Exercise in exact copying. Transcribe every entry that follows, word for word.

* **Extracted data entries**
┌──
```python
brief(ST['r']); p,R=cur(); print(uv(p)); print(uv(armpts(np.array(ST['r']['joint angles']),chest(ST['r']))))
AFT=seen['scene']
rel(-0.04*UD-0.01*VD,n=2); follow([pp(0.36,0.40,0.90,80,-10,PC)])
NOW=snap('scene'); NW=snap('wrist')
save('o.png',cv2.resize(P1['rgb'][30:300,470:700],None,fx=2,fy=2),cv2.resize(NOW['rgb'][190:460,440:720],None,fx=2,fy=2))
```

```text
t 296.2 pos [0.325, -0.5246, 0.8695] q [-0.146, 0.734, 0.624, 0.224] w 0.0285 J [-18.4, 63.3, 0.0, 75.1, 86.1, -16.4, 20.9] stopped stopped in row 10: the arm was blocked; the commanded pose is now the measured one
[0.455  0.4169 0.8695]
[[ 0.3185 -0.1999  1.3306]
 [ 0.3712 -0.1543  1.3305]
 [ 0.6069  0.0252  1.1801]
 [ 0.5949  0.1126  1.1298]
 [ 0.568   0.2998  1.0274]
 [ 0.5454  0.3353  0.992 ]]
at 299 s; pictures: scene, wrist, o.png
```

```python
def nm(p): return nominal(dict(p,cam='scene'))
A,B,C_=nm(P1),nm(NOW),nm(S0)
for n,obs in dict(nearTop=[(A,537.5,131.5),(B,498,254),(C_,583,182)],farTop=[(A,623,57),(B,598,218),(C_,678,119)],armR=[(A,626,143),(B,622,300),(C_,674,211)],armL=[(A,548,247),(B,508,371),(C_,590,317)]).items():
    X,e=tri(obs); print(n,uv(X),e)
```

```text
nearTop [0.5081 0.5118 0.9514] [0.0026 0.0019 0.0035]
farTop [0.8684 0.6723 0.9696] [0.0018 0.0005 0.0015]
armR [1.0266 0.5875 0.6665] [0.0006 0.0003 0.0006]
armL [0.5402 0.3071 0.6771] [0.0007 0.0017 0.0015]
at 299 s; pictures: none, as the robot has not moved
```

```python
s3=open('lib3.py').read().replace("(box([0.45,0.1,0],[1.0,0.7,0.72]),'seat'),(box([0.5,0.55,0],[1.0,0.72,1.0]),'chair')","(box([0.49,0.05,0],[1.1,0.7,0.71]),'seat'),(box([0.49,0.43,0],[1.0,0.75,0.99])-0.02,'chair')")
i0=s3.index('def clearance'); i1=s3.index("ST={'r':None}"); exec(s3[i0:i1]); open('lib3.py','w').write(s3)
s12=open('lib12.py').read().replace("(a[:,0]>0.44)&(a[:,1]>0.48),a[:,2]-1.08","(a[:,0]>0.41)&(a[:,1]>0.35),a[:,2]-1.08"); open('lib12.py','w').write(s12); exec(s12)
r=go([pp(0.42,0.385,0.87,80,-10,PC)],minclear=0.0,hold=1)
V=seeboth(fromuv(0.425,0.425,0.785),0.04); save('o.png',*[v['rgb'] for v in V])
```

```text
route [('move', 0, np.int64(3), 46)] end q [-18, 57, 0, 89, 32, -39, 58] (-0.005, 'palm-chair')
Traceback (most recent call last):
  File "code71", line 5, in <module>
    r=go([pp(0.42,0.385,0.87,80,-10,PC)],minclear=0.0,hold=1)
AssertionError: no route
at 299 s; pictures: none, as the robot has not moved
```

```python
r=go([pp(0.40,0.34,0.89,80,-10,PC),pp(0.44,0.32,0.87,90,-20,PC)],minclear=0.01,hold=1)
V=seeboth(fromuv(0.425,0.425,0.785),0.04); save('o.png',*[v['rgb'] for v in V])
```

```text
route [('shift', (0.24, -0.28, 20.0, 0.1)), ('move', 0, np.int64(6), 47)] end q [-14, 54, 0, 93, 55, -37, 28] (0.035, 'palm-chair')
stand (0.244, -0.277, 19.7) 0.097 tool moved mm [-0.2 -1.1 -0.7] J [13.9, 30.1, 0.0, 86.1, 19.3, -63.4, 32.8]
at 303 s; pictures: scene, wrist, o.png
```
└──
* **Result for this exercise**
```python
brief(ST['r']); p,R=cur(); print(uv(p)); print(uv(armpts(np.array(ST['r']['joint angles']),chest(ST['r']))))
AFT=seen['scene']
rel(-0.04*UD-0.01*VD,n=2); follow([pp(0.36,0.40,0.90,80,-10,PC)])
NOW=snap('scene'); NW=snap('wrist')
save('o.png',cv2.resize(P1['rgb'][30:300,470:700],None,fx=2,fy=2),cv2.resize(NOW['rgb'][190:460,440:720],None,fx=2,fy=2))
```

```text
t 296.2 pos [0.325, -0.5246, 0.8695] q [-0.146, 0.734, 0.624, 0.224] w 0.0285 J [-18.4, 63.3, 0.0, 75.1, 86.1, -16.4, 20.9] stopped stopped in row 10: the arm was blocked; the commanded pose is now the measured one
[0.455  0.4169 0.8695]
[[ 0.3185 -0.1999  1.3306]
 [ 0.3712 -0.1543  1.3305]
 [ 0.6069  0.0252  1.1801]
 [ 0.5949  0.1126  1.1298]
 [ 0.568   0.2998  1.0274]
 [ 0.5454  0.3353  0.992 ]]
at 299 s; pictures: scene, wrist, o.png
```

```python
def nm(p): return nominal(dict(p,cam='scene'))
A,B,C_=nm(P1),nm(NOW),nm(S0)
for n,obs in dict(nearTop=[(A,537.5,131.5),(B,498,254),(C_,583,182)],farTop=[(A,623,57),(B,598,218),(C_,678,119)],armR=[(A,626,143),(B,622,300),(C_,674,211)],armL=[(A,548,247),(B,508,371),(C_,590,317)]).items():
    X,e=tri(obs); print(n,uv(X),e)
```

```text
nearTop [0.5081 0.5118 0.9514] [0.0026 0.0019 0.0035]
farTop [0.8684 0.6723 0.9696] [0.0018 0.0005 0.0015]
armR [1.0266 0.5875 0.6665] [0.0006 0.0003 0.0006]
armL [0.5402 0.3071 0.6771] [0.0007 0.0017 0.0015]
at 299 s; pictures: none, as the robot has not moved
```

```python
s3=open('lib3.py').read().replace("(box([0.45,0.1,0],[1.0,0.7,0.72]),'seat'),(box([0.5,0.55,0],[1.0,0.72,1.0]),'chair')","(box([0.49,0.05,0],[1.1,0.7,0.71]),'seat'),(box([0.49,0.43,0],[1.0,0.75,0.99])-0.02,'chair')")
i0=s3.index('def clearance'); i1=s3.index("ST={'r':None}"); exec(s3[i0:i1]); open('lib3.py','w').write(s3)
s12=open('lib12.py').read().replace("(a[:,0]>0.44)&(a[:,1]>0.48),a[:,2]-1.08","(a[:,0]>0.41)&(a[:,1]>0.35),a[:,2]-1.08"); open('lib12.py','w').write(s12); exec(s12)
r=go([pp(0.42,0.385,0.87,80,-10,PC)],minclear=0.0,hold=1)
V=seeboth(fromuv(0.425,0.425,0.785),0.04); save('o.png',*[v['rgb'] for v in V])
```

```text
route [('move', 0, np.int64(3), 46)] end q [-18, 57, 0, 89, 32, -39, 58] (-0.005, 'palm-chair')
Traceback (most recent call last):
  File "code71", line 5, in <module>
    r=go([pp(0.42,0.385,0.87,80,-10,PC)],minclear=0.0,hold=1)
AssertionError: no route
at 299 s; pictures: none, as the robot has not moved
```

```python
r=go([pp(0.40,0.34,0.89,80,-10,PC),pp(0.44,0.32,0.87,90,-20,PC)],minclear=0.01,hold=1)
V=seeboth(fromuv(0.425,0.425,0.785),0.04); save('o.png',*[v['rgb'] for v in V])
```

```text
route [('shift', (0.24, -0.28, 20.0, 0.1)), ('move', 0, np.int64(6), 47)] end q [-14, 54, 0, 93, 55, -37, 28] (0.035, 'palm-chair')
stand (0.244, -0.277, 19.7) 0.097 tool moved mm [-0.2 -1.1 -0.7] J [13.9, 30.1, 0.0, 86.1, 19.3, -63.4, 32.8]
at 303 s; pictures: scene, wrist, o.png
```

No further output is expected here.